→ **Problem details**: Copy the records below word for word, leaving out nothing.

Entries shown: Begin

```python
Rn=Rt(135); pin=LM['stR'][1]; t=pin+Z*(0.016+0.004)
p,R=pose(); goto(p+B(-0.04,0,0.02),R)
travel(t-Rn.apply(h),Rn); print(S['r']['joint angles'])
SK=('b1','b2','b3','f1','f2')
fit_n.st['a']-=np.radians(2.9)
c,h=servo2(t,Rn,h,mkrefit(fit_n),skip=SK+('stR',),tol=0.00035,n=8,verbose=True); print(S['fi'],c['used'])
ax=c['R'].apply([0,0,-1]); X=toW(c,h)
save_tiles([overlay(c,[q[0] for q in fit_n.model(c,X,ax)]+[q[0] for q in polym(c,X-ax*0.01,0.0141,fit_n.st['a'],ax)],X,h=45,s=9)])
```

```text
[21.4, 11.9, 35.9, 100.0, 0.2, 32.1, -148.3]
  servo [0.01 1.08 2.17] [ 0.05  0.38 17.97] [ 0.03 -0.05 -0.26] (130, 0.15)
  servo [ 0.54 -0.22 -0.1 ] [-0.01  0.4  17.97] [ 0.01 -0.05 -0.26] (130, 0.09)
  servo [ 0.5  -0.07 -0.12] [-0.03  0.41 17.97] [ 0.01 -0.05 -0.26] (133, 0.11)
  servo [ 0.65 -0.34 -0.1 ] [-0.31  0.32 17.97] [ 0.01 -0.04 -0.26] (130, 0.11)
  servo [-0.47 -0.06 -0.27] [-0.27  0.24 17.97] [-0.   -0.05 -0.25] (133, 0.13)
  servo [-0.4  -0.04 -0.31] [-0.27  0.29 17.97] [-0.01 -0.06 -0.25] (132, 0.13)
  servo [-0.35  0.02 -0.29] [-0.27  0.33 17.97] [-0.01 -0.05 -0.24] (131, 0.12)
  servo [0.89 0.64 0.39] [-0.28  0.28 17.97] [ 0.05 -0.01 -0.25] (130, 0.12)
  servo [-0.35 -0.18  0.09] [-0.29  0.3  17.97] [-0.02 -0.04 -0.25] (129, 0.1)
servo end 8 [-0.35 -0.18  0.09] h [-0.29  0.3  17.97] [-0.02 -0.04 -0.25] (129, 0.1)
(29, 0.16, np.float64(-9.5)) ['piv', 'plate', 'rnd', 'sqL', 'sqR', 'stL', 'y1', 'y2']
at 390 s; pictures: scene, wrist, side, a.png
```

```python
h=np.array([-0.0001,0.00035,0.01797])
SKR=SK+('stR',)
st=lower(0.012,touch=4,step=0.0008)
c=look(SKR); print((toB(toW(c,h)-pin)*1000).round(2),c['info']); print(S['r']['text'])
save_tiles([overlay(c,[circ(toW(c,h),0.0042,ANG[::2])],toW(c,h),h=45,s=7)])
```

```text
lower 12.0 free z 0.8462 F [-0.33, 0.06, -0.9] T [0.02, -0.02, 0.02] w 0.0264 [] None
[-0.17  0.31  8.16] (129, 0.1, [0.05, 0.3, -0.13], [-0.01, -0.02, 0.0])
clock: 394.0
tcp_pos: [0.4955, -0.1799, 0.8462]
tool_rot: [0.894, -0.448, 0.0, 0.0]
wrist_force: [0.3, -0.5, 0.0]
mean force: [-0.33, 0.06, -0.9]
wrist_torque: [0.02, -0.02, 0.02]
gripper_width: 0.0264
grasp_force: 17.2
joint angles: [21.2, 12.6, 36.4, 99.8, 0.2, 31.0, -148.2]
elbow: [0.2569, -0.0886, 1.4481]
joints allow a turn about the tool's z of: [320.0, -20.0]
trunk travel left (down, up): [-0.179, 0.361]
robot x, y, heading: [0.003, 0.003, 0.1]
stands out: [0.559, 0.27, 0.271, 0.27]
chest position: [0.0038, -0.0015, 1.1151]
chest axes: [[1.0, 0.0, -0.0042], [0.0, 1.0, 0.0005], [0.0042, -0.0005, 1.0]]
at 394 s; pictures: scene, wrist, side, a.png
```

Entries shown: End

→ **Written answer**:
```python
Rn=Rt(135); pin=LM['stR'][1]; t=pin+Z*(0.016+0.004)
p,R=pose(); goto(p+B(-0.04,0,0.02),R)
travel(t-Rn.apply(h),Rn); print(S['r']['joint angles'])
SK=('b1','b2','b3','f1','f2')
fit_n.st['a']-=np.radians(2.9)
c,h=servo2(t,Rn,h,mkrefit(fit_n),skip=SK+('stR',),tol=0.00035,n=8,verbose=True); print(S['fi'],c['used'])
ax=c['R'].apply([0,0,-1]); X=toW(c,h)
save_tiles([overlay(c,[q[0] for q in fit_n.model(c,X,ax)]+[q[0] for q in polym(c,X-ax*0.01,0.0141,fit_n.st['a'],ax)],X,h=45,s=9)])
```

```text
[21.4, 11.9, 35.9, 100.0, 0.2, 32.1, -148.3]
  servo [0.01 1.08 2.17] [ 0.05  0.38 17.97] [ 0.03 -0.05 -0.26] (130, 0.15)
  servo [ 0.54 -0.22 -0.1 ] [-0.01  0.4  17.97] [ 0.01 -0.05 -0.26] (130, 0.09)
  servo [ 0.5  -0.07 -0.12] [-0.03  0.41 17.97] [ 0.01 -0.05 -0.26] (133, 0.11)
  servo [ 0.65 -0.34 -0.1 ] [-0.31  0.32 17.97] [ 0.01 -0.04 -0.26] (130, 0.11)
  servo [-0.47 -0.06 -0.27] [-0.27  0.24 17.97] [-0.   -0.05 -0.25] (133, 0.13)
  servo [-0.4  -0.04 -0.31] [-0.27  0.29 17.97] [-0.01 -0.06 -0.25] (132, 0.13)
  servo [-0.35  0.02 -0.29] [-0.27  0.33 17.97] [-0.01 -0.05 -0.24] (131, 0.12)
  servo [0.89 0.64 0.39] [-0.28  0.28 17.97] [ 0.05 -0.01 -0.25] (130, 0.12)
  servo [-0.35 -0.18  0.09] [-0.29  0.3  17.97] [-0.02 -0.04 -0.25] (129, 0.1)
servo end 8 [-0.35 -0.18  0.09] h [-0.29  0.3  17.97] [-0.02 -0.04 -0.25] (129, 0.1)
(29, 0.16, np.float64(-9.5)) ['piv', 'plate', 'rnd', 'sqL', 'sqR', 'stL', 'y1', 'y2']
at 390 s; pictures: scene, wrist, side, a.png
```

```python
h=np.array([-0.0001,0.00035,0.01797])
SKR=SK+('stR',)
st=lower(0.012,touch=4,step=0.0008)
c=look(SKR); print((toB(toW(c,h)-pin)*1000).round(2),c['info']); print(S['r']['text'])
save_tiles([overlay(c,[circ(toW(c,h),0.0042,ANG[::2])],toW(c,h),h=45,s=7)])
```

```text
lower 12.0 free z 0.8462 F [-0.33, 0.06, -0.9] T [0.02, -0.02, 0.02] w 0.0264 [] None
[-0.17  0.31  8.16] (129, 0.1, [0.05, 0.3, -0.13], [-0.01, -0.02, 0.0])
clock: 394.0
tcp_pos: [0.4955, -0.1799, 0.8462]
tool_rot: [0.894, -0.448, 0.0, 0.0]
wrist_force: [0.3, -0.5, 0.0]
mean force: [-0.33, 0.06, -0.9]
wrist_torque: [0.02, -0.02, 0.02]
gripper_width: 0.0264
grasp_force: 17.2
joint angles: [21.2, 12.6, 36.4, 99.8, 0.2, 31.0, -148.2]
elbow: [0.2569, -0.0886, 1.4481]
joints allow a turn about the tool's z of: [320.0, -20.0]
trunk travel left (down, up): [-0.179, 0.361]
robot x, y, heading: [0.003, 0.003, 0.1]
stands out: [0.559, 0.27, 0.271, 0.27]
chest position: [0.0038, -0.0015, 1.1151]
chest axes: [[1.0, 0.0, -0.0042], [0.0, 1.0, 0.0005], [0.0042, -0.0005, 1.0]]
at 394 s; pictures: scene, wrist, side, a.png
```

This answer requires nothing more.